Он указал на двух женщин.
— Но всего они нам сказать не могут, как не могут вводить в историю пертурбации, которые бы им вредили. Они у заката времени. Все дороги ведут к ним. Для них история почти абсолютна, почти закончена. И потому мы должны сами выполнять свое предначертание,
— Понимаю, — сказал Корсон. — Я тоже чувствую себя пешкой на шахматной доске. Сначала я верил, что двигаюсь свободно, но по мере того, как все лучше видел игру, я понимал, что меня просто передвигают с одного поля на другое.
На секунду он заколебался:
— Я думал даже, что игру ведете вы. Что это ваш план.
Мужчина покачал головой.
— Вы ошибались, не мы авторы этого плана.

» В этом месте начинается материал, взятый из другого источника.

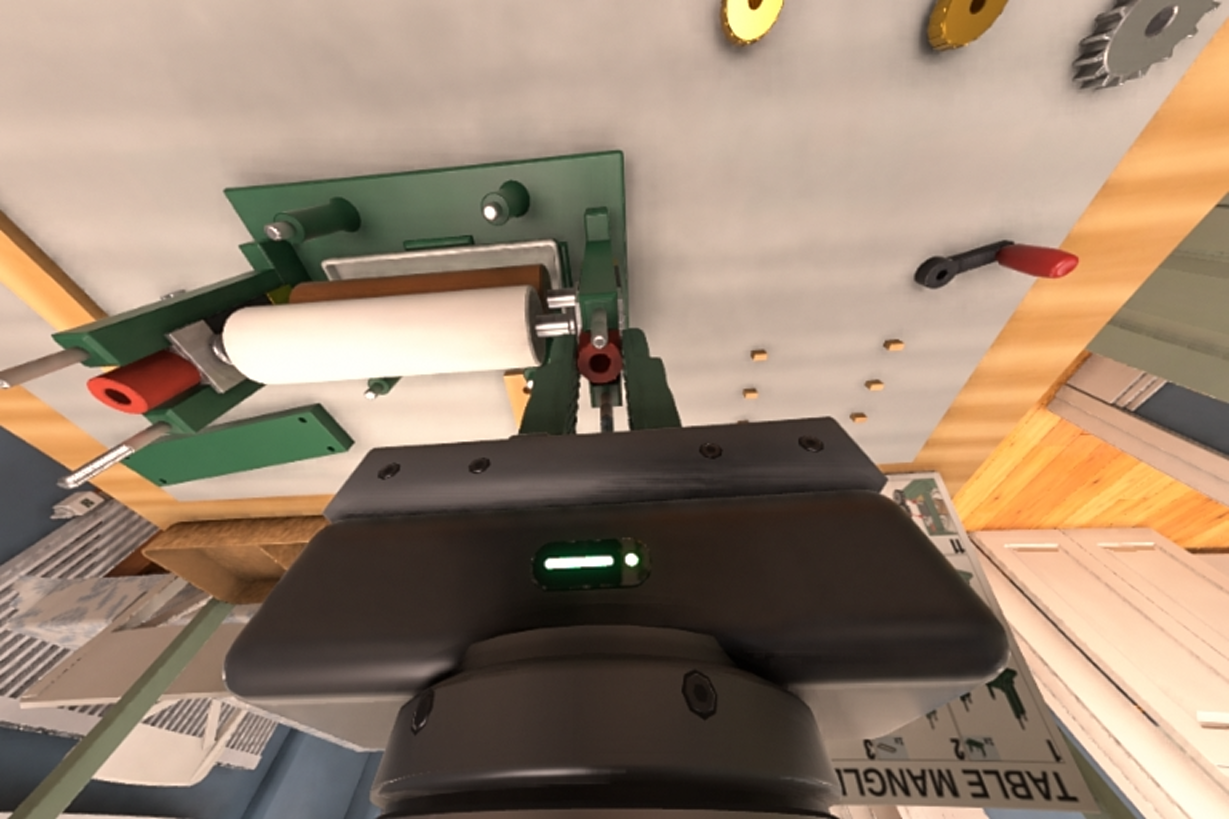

— Но вы знаете, что случилось со мной.
— В некоторой степени. Для нас вы — неизвестная величина. Вы появились в определенной точке, чтобы разрешить кризис. Мы всегда думали, что это ваш план.
— Мой? — сказал Корсон.
— Ваш. И только ваш.
— Я еще даже не начал обдумывать свой план, — сказал Корсон.
— У вас еще много времени впереди, — ответил мужчина.
— Но он уже выполняется.
— Это значит, что план все-таки возникнет.
— А если мне не удастся? — спросил Корсон.
— Вы ничего не будете об этом знать. И мы тоже.
Одна из женщин шевельнулась. Она повернулась, поднялась, взглянула на Корсона и улыбнулась. Ей было лет тридцать. Взгляд ее еще блуждал где-то далеко.
— С трудом верится, — сказала она. — Знаменитый Корсон среди нас.
— Я еще ничем не прославился, — сухо сказал Корсон. До последней секунды он еще надеялся, что это окажется Антонелла.